し かし、介護保険制度以降に増加した社会福祉法人の理事や理事長には、地方議員が多く、介護資格も経験もないその妻や息子、天下り公務員が施設長、事務長というところも少なくない。そのような素人理事長、天下り施設長に難しい福祉ケースに対応する能力はないが、その年収は介護福祉のプロの施設長よりも高く、施設長室で新聞を読んでいるだけで、1000万円、1500万円という話も聞く。その人数は全国で数千人、その人件費だけで年間数百億円に及ぶ。

 彼らには自治体からの指導も監査もない。
 ある政令指定都市の第三セクターの社会福祉法人では、理事長職が社会保障関連局長の天下りポストとなっている。その理事長が法令を無視して勝手に資金運用し三~四億円規模の莫大な損失を出したが、何のお咎めもない。遊興費を社会福祉法人につけ回したり、副市長を勝手に顧問にして毎月五〇万円もの顧問料を渡していたという人もいる。自身の政治活動の支援者や公務員仲間の親を優先入所させるように、現場に指示をしている人も多いと聞く。
 このような議員の家族や天下り公務員のための特別な施設長資格が、厚労省の関連機関で半年程度の通信教育で取得ができるというのは、いかに国や自治体が介護や福祉の専門性を軽視しているのか、その闇の深さがわかるだろう。
 介護スタッフの労働環境が劣悪なのは誰の責任なのか。介護スタッフが頑張っても給与や待遇が改善されないのはなぜなのか。その元凶である政治家や公務員、理事長、経営者が集まって、「特養ホームが足りない」「介護スタッフの不足は、介護報酬が低いのが原因だ」「介護スタッフの給与を上げろ」とアピールするのは、欺瞞以外の何ものでもない。

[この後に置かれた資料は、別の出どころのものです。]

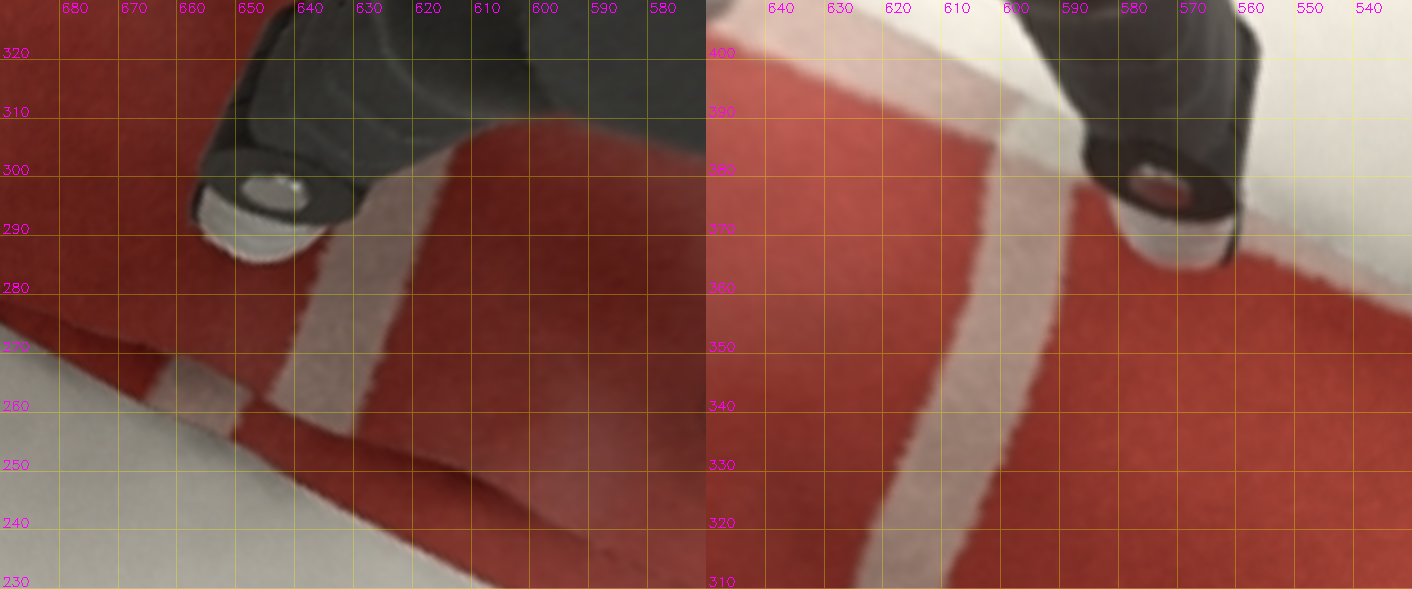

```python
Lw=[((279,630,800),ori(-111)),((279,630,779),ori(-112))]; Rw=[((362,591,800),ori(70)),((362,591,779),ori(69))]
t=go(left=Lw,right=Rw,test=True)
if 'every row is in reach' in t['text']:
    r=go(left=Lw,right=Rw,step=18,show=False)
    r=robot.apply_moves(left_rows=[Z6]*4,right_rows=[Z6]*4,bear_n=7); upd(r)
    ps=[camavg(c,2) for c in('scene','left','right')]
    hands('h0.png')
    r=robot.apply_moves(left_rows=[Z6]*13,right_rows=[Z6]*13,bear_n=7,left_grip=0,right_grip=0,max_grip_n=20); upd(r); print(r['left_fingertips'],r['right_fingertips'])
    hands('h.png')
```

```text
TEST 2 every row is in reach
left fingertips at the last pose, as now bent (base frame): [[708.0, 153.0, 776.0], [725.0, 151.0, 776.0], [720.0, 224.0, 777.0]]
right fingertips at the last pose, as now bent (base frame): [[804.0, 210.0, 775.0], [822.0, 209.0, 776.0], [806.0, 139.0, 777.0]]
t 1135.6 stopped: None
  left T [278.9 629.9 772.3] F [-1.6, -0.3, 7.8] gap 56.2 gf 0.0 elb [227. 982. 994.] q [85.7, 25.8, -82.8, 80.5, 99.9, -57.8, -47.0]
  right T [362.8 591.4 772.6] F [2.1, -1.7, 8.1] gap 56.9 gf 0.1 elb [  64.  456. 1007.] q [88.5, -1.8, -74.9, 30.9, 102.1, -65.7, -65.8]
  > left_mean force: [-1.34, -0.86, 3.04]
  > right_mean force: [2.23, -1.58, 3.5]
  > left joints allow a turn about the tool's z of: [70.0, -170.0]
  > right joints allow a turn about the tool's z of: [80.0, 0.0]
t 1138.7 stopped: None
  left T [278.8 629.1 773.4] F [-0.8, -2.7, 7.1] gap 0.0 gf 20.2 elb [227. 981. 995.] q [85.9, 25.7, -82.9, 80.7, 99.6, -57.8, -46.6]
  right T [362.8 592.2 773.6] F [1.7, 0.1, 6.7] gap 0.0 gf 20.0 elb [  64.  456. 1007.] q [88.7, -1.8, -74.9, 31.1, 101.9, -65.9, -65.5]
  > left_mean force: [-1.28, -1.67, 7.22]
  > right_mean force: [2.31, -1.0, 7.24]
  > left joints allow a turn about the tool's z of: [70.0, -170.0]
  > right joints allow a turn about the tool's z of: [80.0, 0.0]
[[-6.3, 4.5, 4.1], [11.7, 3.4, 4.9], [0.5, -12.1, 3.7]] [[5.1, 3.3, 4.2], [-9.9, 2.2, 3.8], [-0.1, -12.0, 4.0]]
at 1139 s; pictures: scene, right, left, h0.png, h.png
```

 近年、もう一つ、経営悪化の大きな要因となっているのが、「派遣業・紹介業」だ。
 この問題は、以下のコラムに詳しく述べているので、参照いただきたいが、介護の人材派遣料の総額は、介護関連だけでも500億円、病院などを含めると1000億円をこえる。
 これは有料老人ホームの紹介業も同じで、人材派遣料+紹介業に流れているお金は、少なくとも数千億円規模になるだろう。その原資は本来、正規の介護スタッフに支払われるはすだった介護報酬であり、その費用だけで介護報酬総額の2~3%に上る。それだけ介護サービス事業所の利益が削られ、正規職員として頑張っているスタッフの給与が抑えられているということだ。

 私は、介護報酬を上げてほしい、もう少し介護の専門性を評価してほしいと切に願っている。
 税金や保険料が上がっても、それが公平公正に、入居者の生活改善や介護に従事するスタッフに手当されているのであれば、まだ理解は得られるだろう。
 しかし、現状を見れば、介護報酬を上げたからといって、労働環境が改善されるわけでも、要介護高齢者の生活環境が改善されるわけでもない。その大半は一部の経営者、投資ファンド、天下り公務員、紹介派遣業者等に搾取されるだけだ。「高齢者住宅バブルが崩壊して高齢者住宅が不良債権になる」ではなく、「高齢者住宅はすでに不良債権化している」という意味がわかるだろう。
 その不良債権は、単純な金融債権ではない。社会保障費を搾取し、介護スタッフの過重労働、悲惨な生活を余儀なくされる要介護高齢者を増大させる、後後期高齢社会の足を引っ張る劣悪な不良資産になっている。そしてそれは、「一部の悪徳事業者」の話ではないのだ。